Step 2: Cook the Orzo
In a medium saucepan, combine 2 cups water and 1 cup uncooked orzo. Bring to a boil, then reduce to medium or medium-low heat. Cook for 10 minutes, stirring frequently to prevent sticking. Add more water as needed to keep the orzo from drying out. Once al dente, remove from heat, cover with a lid, and let it rest in the residual heat for 5 minutes.
Step 3: Cook the Sausage
Heat 1 tablespoon olive oil in a large skillet over medium heat. Slice 12 oz cooked sausage (such as Cajun, andouille, or smoked sausage) into coins and add to the skillet. Cook for 5 minutes on one side until browned, then flip and cook for an additional 3 minutes.
Step 4: Wilt the Spinach
Add 5 oz fresh spinach to the skillet with the sausage. Cook over medium-low heat until the spinach wilts, stirring occasionally.
Step 5: Assemble the Dish
To the skillet, add:
- 1 (15 oz) can of black beans, rinsed and drained.
- Cooked orzo (drain any excess liquid before adding).
- Roasted butternut squash cubes.
Gently mix to combine, ensuring everything is evenly distributed. Season with salt and pepper to taste.
Step 6: Garnish and Serve
Top the dish with fresh thyme for an earthy finish. Serve warm and enjoy!
Serving and Storage Tips
- Serving: Pair with crusty bread or a simple green salad for a complete meal.

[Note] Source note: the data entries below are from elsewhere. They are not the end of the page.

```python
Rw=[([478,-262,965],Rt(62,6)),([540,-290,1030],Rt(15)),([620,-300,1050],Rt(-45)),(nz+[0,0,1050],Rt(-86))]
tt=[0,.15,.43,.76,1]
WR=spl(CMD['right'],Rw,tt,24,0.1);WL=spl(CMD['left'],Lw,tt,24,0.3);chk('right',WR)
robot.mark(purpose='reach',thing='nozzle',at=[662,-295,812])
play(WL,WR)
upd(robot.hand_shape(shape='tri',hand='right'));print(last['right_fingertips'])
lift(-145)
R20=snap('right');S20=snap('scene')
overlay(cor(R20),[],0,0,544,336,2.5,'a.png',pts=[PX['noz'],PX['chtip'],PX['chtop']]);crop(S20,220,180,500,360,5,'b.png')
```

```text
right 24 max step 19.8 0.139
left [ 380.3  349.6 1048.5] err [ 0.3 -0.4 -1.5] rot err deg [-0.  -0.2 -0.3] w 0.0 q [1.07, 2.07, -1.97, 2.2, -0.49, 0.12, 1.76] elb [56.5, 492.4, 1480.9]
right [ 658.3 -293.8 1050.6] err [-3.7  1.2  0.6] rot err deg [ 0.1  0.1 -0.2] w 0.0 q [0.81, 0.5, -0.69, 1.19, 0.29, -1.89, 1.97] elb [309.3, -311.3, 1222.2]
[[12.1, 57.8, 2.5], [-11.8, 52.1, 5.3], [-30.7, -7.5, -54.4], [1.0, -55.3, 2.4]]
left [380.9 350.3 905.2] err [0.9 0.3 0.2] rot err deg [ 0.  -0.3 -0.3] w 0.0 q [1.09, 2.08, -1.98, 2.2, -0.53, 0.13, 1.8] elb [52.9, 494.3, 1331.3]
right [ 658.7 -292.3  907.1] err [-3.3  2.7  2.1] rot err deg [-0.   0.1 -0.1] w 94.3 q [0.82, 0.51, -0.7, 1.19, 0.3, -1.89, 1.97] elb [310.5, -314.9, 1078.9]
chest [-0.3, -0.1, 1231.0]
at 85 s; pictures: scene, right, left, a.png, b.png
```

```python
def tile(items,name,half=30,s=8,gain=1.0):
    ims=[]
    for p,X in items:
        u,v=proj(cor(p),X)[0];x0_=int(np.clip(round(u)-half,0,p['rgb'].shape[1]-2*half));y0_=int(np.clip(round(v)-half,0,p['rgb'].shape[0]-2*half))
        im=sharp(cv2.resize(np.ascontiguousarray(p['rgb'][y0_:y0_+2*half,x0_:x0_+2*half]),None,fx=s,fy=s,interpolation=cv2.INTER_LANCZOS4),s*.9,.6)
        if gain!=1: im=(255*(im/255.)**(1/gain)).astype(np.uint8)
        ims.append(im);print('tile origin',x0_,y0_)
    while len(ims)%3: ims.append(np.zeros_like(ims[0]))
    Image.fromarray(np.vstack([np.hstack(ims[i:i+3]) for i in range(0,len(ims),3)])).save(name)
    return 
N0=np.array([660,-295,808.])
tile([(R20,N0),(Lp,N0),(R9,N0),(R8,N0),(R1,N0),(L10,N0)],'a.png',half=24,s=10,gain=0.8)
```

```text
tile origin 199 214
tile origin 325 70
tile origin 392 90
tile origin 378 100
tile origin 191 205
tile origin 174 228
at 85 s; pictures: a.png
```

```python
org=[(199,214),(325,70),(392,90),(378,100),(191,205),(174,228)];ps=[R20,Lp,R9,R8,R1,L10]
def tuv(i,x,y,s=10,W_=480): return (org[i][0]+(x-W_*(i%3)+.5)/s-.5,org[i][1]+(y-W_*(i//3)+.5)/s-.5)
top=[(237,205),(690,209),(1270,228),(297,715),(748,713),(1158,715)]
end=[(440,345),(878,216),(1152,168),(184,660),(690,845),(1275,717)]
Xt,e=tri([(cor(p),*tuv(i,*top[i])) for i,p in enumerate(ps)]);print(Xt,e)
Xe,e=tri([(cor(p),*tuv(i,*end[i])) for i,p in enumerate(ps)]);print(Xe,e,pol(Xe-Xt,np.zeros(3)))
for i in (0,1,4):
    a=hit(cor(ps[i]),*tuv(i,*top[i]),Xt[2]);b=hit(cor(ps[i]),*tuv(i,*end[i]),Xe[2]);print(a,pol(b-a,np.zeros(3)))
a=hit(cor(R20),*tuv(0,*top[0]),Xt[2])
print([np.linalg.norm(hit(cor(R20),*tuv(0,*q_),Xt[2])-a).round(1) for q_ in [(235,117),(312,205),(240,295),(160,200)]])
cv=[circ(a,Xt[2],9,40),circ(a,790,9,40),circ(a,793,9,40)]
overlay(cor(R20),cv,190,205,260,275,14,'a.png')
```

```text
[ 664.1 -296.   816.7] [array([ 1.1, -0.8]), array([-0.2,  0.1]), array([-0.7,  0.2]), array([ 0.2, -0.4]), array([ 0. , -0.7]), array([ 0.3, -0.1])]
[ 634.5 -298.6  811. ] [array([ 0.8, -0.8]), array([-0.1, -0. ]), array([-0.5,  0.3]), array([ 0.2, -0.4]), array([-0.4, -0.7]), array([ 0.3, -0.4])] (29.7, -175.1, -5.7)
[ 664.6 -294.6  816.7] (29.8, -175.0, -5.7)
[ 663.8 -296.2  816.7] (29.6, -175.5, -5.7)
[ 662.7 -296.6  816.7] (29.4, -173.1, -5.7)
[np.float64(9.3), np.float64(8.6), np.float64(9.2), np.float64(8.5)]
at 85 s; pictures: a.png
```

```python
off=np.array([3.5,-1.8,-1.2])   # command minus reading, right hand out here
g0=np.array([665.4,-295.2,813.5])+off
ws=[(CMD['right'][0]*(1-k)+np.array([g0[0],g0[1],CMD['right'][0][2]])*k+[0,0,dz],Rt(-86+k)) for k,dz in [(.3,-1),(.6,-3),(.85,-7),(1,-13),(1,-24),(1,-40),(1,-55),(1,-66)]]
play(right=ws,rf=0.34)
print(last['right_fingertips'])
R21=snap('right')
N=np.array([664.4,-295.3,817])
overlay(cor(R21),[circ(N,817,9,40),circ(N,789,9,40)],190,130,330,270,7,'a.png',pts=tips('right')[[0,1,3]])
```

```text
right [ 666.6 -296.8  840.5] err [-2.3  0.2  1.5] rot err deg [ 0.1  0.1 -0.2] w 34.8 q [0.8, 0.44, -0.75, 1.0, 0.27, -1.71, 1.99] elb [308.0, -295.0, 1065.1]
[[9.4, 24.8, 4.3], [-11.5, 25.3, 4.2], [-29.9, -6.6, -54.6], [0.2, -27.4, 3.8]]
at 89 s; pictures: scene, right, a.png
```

- Storage: Store leftovers in an airtight container in the refrigerator for up to 3 days. Reheat gently on the stove or in the microwave, adding a splash of water if needed to loosen the orzo.
Variations
- Vegetarian Option: Skip the sausage or replace it with a plant-based alternative.
- Cheesy Upgrade: Stir in grated Parmesan or crumbled feta for added creaminess.
- Add Heat: Include a pinch of red pepper flakes or diced jalapeños for a spicy kick.
- Different Greens: Substitute spinach with kale or Swiss chard.
Helpful Notes and Tips from Chefs
- Cut Squash Uniformly: For even roasting, ensure the butternut squash cubes are roughly the same size.
- Cook Orzo Carefully: Stir frequently and monitor the water level to prevent the orzo from sticking or overcooking.
- Layer Flavors: Don’t skip roasting the squash—it enhances its sweetness and texture.
Frequently Asked Questions
Q1: Can I use a different type of pasta?
A: Yes, small pasta shapes like couscous, farro, or ditalini work well in place of orzo.
Q2: What type of sausage is best?
A: Cajun, andouille, or smoked sausage pairs beautifully with the dish’s savory and sweet elements.
Q3: Can I prepare this ahead of time?
A: Yes, you can roast the squash, cook the sausage, and prepare the orzo a day ahead. Assemble and reheat before serving.
Q4: Can I freeze leftovers?
A: While the texture of spinach and squash may change slightly upon thawing, the dish can be frozen in an airtight container for up to 2 months.
Q5: Is there a way to make this gluten-free?
A: Substitute the orzo with gluten-free pasta or grains like quinoa or rice.
This Butternut Squash and Black Bean Orzo with Sausage and Spinach is a comforting, nutrient-packed meal that celebrates the best of fall flavors. Whether you’re serving it for a holiday feast or a weeknight dinner, it’s sure to become a favorite!